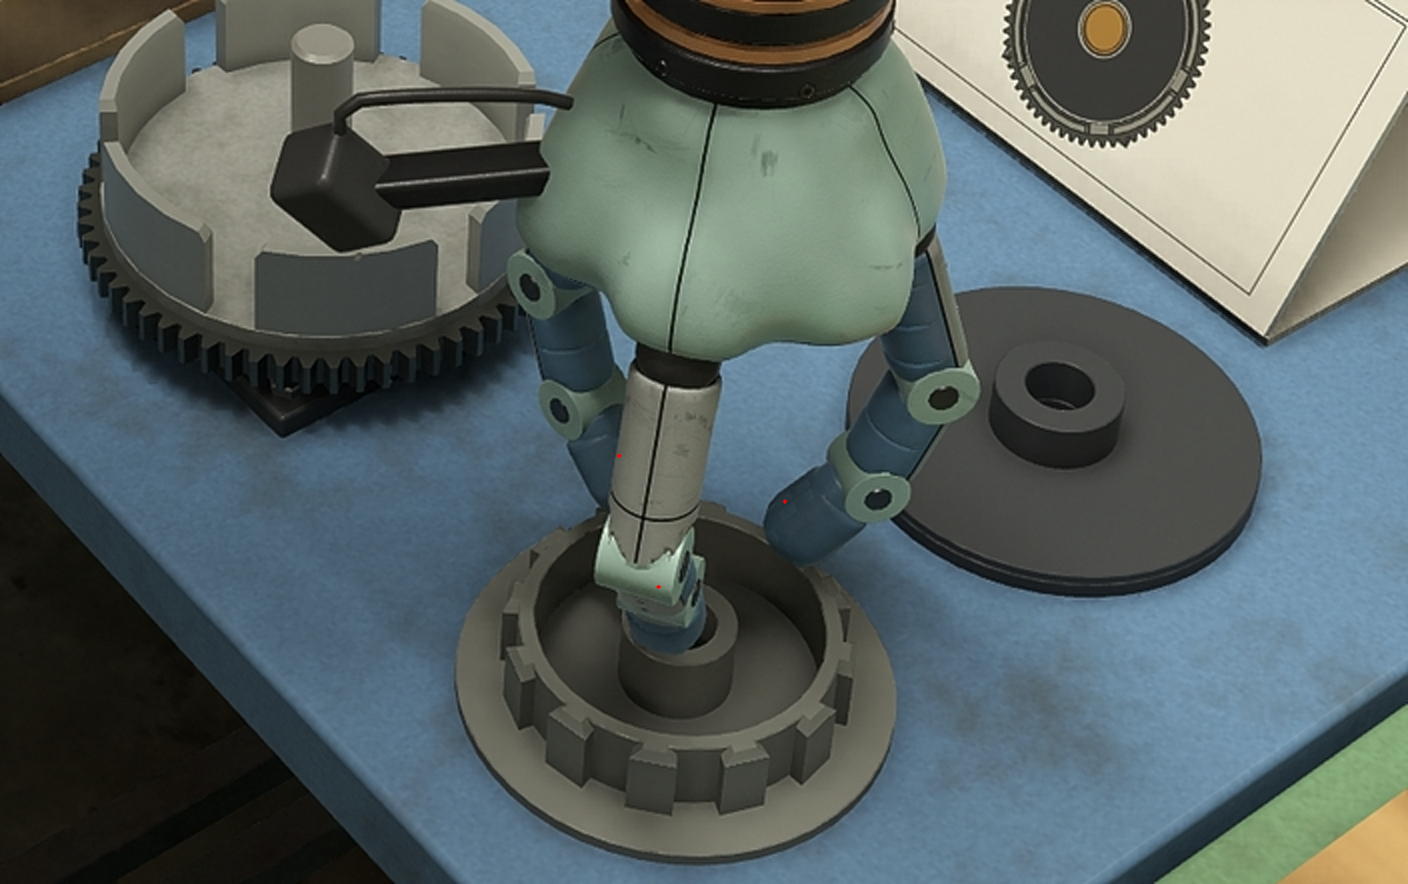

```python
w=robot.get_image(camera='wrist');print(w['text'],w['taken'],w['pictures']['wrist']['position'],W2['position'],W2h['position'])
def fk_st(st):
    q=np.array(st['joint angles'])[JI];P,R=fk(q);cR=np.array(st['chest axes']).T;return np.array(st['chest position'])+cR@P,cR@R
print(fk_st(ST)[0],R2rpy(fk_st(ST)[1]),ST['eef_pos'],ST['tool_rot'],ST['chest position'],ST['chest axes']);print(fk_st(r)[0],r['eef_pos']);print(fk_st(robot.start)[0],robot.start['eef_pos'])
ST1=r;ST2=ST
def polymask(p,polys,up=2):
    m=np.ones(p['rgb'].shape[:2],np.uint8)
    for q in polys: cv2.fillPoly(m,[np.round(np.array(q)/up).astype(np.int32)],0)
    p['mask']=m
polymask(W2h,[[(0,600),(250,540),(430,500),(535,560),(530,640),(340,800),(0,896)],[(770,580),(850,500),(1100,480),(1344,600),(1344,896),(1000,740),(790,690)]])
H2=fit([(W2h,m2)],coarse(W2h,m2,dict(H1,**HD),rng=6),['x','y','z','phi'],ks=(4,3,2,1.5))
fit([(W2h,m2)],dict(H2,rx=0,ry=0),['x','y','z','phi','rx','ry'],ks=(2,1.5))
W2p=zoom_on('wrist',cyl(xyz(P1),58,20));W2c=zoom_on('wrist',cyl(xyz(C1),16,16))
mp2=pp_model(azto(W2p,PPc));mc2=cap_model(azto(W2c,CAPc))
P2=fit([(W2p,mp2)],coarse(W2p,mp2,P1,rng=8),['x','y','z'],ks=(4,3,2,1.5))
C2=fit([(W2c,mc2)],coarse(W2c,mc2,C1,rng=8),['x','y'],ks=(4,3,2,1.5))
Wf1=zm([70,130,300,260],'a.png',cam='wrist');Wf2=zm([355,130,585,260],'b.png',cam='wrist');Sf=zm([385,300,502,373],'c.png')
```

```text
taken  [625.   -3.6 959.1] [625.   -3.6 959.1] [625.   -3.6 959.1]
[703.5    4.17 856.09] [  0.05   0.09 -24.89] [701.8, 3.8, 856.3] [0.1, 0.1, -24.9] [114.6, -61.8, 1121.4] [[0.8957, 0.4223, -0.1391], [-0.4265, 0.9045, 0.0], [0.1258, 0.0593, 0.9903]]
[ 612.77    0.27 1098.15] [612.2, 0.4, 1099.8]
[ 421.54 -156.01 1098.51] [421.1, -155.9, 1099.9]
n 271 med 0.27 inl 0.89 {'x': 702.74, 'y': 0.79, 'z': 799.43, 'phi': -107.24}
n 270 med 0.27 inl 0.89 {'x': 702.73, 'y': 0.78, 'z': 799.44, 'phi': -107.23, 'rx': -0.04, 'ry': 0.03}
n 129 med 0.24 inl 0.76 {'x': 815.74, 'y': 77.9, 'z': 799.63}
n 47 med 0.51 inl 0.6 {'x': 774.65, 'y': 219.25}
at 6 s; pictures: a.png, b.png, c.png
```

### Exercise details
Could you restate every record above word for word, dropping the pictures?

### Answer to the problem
```python
w=robot.get_image(camera='wrist');print(w['text'],w['taken'],w['pictures']['wrist']['position'],W2['position'],W2h['position'])
def fk_st(st):
    q=np.array(st['joint angles'])[JI];P,R=fk(q);cR=np.array(st['chest axes']).T;return np.array(st['chest position'])+cR@P,cR@R
print(fk_st(ST)[0],R2rpy(fk_st(ST)[1]),ST['eef_pos'],ST['tool_rot'],ST['chest position'],ST['chest axes']);print(fk_st(r)[0],r['eef_pos']);print(fk_st(robot.start)[0],robot.start['eef_pos'])
ST1=r;ST2=ST
def polymask(p,polys,up=2):
    m=np.ones(p['rgb'].shape[:2],np.uint8)
    for q in polys: cv2.fillPoly(m,[np.round(np.array(q)/up).astype(np.int32)],0)
    p['mask']=m
polymask(W2h,[[(0,600),(250,540),(430,500),(535,560),(530,640),(340,800),(0,896)],[(770,580),(850,500),(1100,480),(1344,600),(1344,896),(1000,740),(790,690)]])
H2=fit([(W2h,m2)],coarse(W2h,m2,dict(H1,**HD),rng=6),['x','y','z','phi'],ks=(4,3,2,1.5))
fit([(W2h,m2)],dict(H2,rx=0,ry=0),['x','y','z','phi','rx','ry'],ks=(2,1.5))
W2p=zoom_on('wrist',cyl(xyz(P1),58,20));W2c=zoom_on('wrist',cyl(xyz(C1),16,16))
mp2=pp_model(azto(W2p,PPc));mc2=cap_model(azto(W2c,CAPc))
P2=fit([(W2p,mp2)],coarse(W2p,mp2,P1,rng=8),['x','y','z'],ks=(4,3,2,1.5))
C2=fit([(W2c,mc2)],coarse(W2c,mc2,C1,rng=8),['x','y'],ks=(4,3,2,1.5))
Wf1=zm([70,130,300,260],'a.png',cam='wrist');Wf2=zm([355,130,585,260],'b.png',cam='wrist');Sf=zm([385,300,502,373],'c.png')
```

```text
taken  [625.   -3.6 959.1] [625.   -3.6 959.1] [625.   -3.6 959.1]
[703.5    4.17 856.09] [  0.05   0.09 -24.89] [701.8, 3.8, 856.3] [0.1, 0.1, -24.9] [114.6, -61.8, 1121.4] [[0.8957, 0.4223, -0.1391], [-0.4265, 0.9045, 0.0], [0.1258, 0.0593, 0.9903]]
[ 612.77    0.27 1098.15] [612.2, 0.4, 1099.8]
[ 421.54 -156.01 1098.51] [421.1, -155.9, 1099.9]
n 271 med 0.27 inl 0.89 {'x': 702.74, 'y': 0.79, 'z': 799.43, 'phi': -107.24}
n 270 med 0.27 inl 0.89 {'x': 702.73, 'y': 0.78, 'z': 799.44, 'phi': -107.23, 'rx': -0.04, 'ry': 0.03}
n 129 med 0.24 inl 0.76 {'x': 815.74, 'y': 77.9, 'z': 799.63}
n 47 med 0.51 inl 0.6 {'x': 774.65, 'y': 219.25}
at 6 s; pictures: a.png, b.png, c.png
```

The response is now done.